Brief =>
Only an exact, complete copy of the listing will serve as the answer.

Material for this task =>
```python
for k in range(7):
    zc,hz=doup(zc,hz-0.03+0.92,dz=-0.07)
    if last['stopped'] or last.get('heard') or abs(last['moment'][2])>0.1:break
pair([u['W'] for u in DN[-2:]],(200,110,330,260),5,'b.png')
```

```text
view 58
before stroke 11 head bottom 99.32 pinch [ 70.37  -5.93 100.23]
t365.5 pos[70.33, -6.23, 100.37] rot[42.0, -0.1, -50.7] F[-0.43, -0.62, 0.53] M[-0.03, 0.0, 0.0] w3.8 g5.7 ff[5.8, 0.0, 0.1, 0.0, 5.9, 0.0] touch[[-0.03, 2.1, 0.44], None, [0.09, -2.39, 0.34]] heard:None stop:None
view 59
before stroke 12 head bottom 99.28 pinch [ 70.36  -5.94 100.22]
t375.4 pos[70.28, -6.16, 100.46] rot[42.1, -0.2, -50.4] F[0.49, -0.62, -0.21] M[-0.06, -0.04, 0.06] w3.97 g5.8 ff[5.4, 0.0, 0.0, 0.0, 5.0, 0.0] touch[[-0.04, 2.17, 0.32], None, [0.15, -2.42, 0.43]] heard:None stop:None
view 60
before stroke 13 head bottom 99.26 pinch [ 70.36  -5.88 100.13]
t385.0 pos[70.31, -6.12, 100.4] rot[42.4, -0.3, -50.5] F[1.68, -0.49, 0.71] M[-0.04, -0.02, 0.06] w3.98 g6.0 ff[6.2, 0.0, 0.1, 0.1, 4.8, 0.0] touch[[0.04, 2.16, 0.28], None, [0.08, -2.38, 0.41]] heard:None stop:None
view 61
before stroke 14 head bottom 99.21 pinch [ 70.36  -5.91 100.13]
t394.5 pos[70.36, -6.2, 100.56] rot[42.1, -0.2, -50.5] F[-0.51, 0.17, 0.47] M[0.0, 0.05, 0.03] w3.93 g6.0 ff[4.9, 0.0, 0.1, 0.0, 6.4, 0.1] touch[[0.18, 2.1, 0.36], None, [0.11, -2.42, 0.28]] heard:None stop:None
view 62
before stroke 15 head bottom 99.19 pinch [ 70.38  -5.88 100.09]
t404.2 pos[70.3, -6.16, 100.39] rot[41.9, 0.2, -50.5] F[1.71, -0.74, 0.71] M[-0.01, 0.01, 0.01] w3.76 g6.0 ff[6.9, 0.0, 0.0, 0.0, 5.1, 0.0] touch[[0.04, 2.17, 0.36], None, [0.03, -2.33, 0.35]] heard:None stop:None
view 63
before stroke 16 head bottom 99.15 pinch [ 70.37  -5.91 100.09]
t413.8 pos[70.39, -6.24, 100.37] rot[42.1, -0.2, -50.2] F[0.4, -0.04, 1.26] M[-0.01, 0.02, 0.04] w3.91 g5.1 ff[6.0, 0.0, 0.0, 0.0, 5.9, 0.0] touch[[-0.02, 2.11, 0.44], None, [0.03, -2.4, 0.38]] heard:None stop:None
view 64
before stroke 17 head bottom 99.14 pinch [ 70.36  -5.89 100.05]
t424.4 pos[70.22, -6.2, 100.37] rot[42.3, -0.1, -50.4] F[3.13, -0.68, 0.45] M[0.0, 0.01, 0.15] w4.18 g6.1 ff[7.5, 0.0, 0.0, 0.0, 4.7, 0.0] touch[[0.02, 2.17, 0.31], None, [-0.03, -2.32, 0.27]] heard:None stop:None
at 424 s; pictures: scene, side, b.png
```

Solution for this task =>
```python
for k in range(7):
    zc,hz=doup(zc,hz-0.03+0.92,dz=-0.07)
    if last['stopped'] or last.get('heard') or abs(last['moment'][2])>0.1:break
pair([u['W'] for u in DN[-2:]],(200,110,330,260),5,'b.png')
```

```text
view 58
before stroke 11 head bottom 99.32 pinch [ 70.37  -5.93 100.23]
t365.5 pos[70.33, -6.23, 100.37] rot[42.0, -0.1, -50.7] F[-0.43, -0.62, 0.53] M[-0.03, 0.0, 0.0] w3.8 g5.7 ff[5.8, 0.0, 0.1, 0.0, 5.9, 0.0] touch[[-0.03, 2.1, 0.44], None, [0.09, -2.39, 0.34]] heard:None stop:None
view 59
before stroke 12 head bottom 99.28 pinch [ 70.36  -5.94 100.22]
t375.4 pos[70.28, -6.16, 100.46] rot[42.1, -0.2, -50.4] F[0.49, -0.62, -0.21] M[-0.06, -0.04, 0.06] w3.97 g5.8 ff[5.4, 0.0, 0.0, 0.0, 5.0, 0.0] touch[[-0.04, 2.17, 0.32], None, [0.15, -2.42, 0.43]] heard:None stop:None
view 60
before stroke 13 head bottom 99.26 pinch [ 70.36  -5.88 100.13]
t385.0 pos[70.31, -6.12, 100.4] rot[42.4, -0.3, -50.5] F[1.68, -0.49, 0.71] M[-0.04, -0.02, 0.06] w3.98 g6.0 ff[6.2, 0.0, 0.1, 0.1, 4.8, 0.0] touch[[0.04, 2.16, 0.28], None, [0.08, -2.38, 0.41]] heard:None stop:None
view 61
before stroke 14 head bottom 99.21 pinch [ 70.36  -5.91 100.13]
t394.5 pos[70.36, -6.2, 100.56] rot[42.1, -0.2, -50.5] F[-0.51, 0.17, 0.47] M[0.0, 0.05, 0.03] w3.93 g6.0 ff[4.9, 0.0, 0.1, 0.0, 6.4, 0.1] touch[[0.18, 2.1, 0.36], None, [0.11, -2.42, 0.28]] heard:None stop:None
view 62
before stroke 15 head bottom 99.19 pinch [ 70.38  -5.88 100.09]
t404.2 pos[70.3, -6.16, 100.39] rot[41.9, 0.2, -50.5] F[1.71, -0.74, 0.71] M[-0.01, 0.01, 0.01] w3.76 g6.0 ff[6.9, 0.0, 0.0, 0.0, 5.1, 0.0] touch[[0.04, 2.17, 0.36], None, [0.03, -2.33, 0.35]] heard:None stop:None
view 63
before stroke 16 head bottom 99.15 pinch [ 70.37  -5.91 100.09]
t413.8 pos[70.39, -6.24, 100.37] rot[42.1, -0.2, -50.2] F[0.4, -0.04, 1.26] M[-0.01, 0.02, 0.04] w3.91 g5.1 ff[6.0, 0.0, 0.0, 0.0, 5.9, 0.0] touch[[-0.02, 2.11, 0.44], None, [0.03, -2.4, 0.38]] heard:None stop:None
view 64
before stroke 17 head bottom 99.14 pinch [ 70.36  -5.89 100.05]
t424.4 pos[70.22, -6.2, 100.37] rot[42.3, -0.1, -50.4] F[3.13, -0.68, 0.45] M[0.0, 0.01, 0.15] w4.18 g6.1 ff[7.5, 0.0, 0.0, 0.0, 4.7, 0.0] touch[[0.02, 2.17, 0.31], None, [-0.03, -2.32, 0.27]] heard:None stop:None
at 424 s; pictures: scene, side, b.png
```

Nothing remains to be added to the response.